In your precious list, you can only argue that systemd was something forced (although there are distros using sysvinit, they are rare) that can bring you trouble (although the pros outweigh the cons IMHO).
However the remarks about Unity, Gnome 3 (contradictory statement my friend) and GTK+3 are proper of a fanboy. Neither of those is forced, and there are simple and mainstream alternatives (ever heard of KDE or Cinnamon?). If a software you like uses GTK as its graphical toolkit, it's because the APIs or the functionalities seduced some developer, not because RedHat is forcing anything on you.
About PulseAudio. It has made life easier for tons of people. No way you can compare handling devices through pavucontrol vs editing .conf files for ALSA. Don't even get my started on JACK for general-purpose audio.
They have a well paid shill campaign to EMBRACE.
Your attitude is why Linux remains perpetually stuck at 2% or less of the desktop market after so many years, even after the Windows Vista and Windows 8 fiascos, and even with computers running macOS being too expensive for many people. Somebody just explained exactly how desktop Linux fails to work for them, but you and your kind ignore these explanations and interject this 'some really misleading post' baloney. To make matters worse, we see Android throw out and replace the software the GP describes as problematic, pretty much keeping only the Linux kernel, and lo and behold it becomes successful! Just face the facts: Linux succeeds much better when it doesn't use systemd, when it doesn't use Gnome 3, when it doesn't use Gtk+, and when it doesn't use PulseAudio!
Arduinos have marketing clout outside of the engineering sphere, so they're to go-to tiny systems for people who do the random search on the web.
Hmm, last I used visual studio is was not very good at all.

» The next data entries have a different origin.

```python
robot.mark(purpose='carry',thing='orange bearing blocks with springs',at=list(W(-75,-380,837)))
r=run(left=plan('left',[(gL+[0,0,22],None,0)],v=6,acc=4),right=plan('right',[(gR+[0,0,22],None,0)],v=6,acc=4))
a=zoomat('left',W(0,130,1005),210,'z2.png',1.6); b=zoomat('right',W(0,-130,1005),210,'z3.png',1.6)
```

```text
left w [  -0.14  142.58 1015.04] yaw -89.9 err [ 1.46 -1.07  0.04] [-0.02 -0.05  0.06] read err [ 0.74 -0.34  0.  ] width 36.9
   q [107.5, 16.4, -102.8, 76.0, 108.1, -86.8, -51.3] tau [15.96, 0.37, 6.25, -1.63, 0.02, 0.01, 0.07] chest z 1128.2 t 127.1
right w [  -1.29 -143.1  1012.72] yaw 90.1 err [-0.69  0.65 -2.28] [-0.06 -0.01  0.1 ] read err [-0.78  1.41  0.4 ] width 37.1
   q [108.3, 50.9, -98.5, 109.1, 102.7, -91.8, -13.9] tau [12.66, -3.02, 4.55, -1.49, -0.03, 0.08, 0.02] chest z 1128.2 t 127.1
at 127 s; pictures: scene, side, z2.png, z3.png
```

Visual studio has severe flaws, and is not portable outside of Windows in any convenient fashion. Most embedded systems that are off the shelf come with their own eclipse based IDE (not that eclipse is any good mind you, but it's very commonly used). Both VS and Eclipse require not-quite-there-yet plugins for any embedded development work.
Arduino became a de-facto standard for a lot of hobby grade and even lower end commercial micros. For example the ESP8266 and ESP32 are now mostly compatible with the IDE and many libraries so you can use these significantly more powerful chips and make singe board IoT stuff within the dummy-friendly environment by gluing together existing libraries for sensors and other stuff.
Proper debugging would be great, because doing it by printing over serial like cavemen isn't that great TBH.
Anything has to be better than that god aweful java crap that's held together with unicorn farts and hope that arduino uses now, it just gets slower and bigger every time they fiddle with a text file
For Arduino, any decent text editor and "make" are really all I need.
On-device debugging sounds useful - but it's intrusive to performance and memory consumption - and it hogs the serial port, which I'm quite likely to be using for something else. If you're trying to squeeze the last drop from a processor with low clock speeds and very little memory (which you should be, if you're doing it right) - then all of this glitz has to go out of the window.
If you don't need timing-perfect debugging - then just compile your program on your laptop/desktop and stub out your low level I/O routines so you can debug conventionally. It's much easier!
www.sjbaker.org
FUD
The article is not talking about Visual Studio. It's talking about VS Code which is a different product.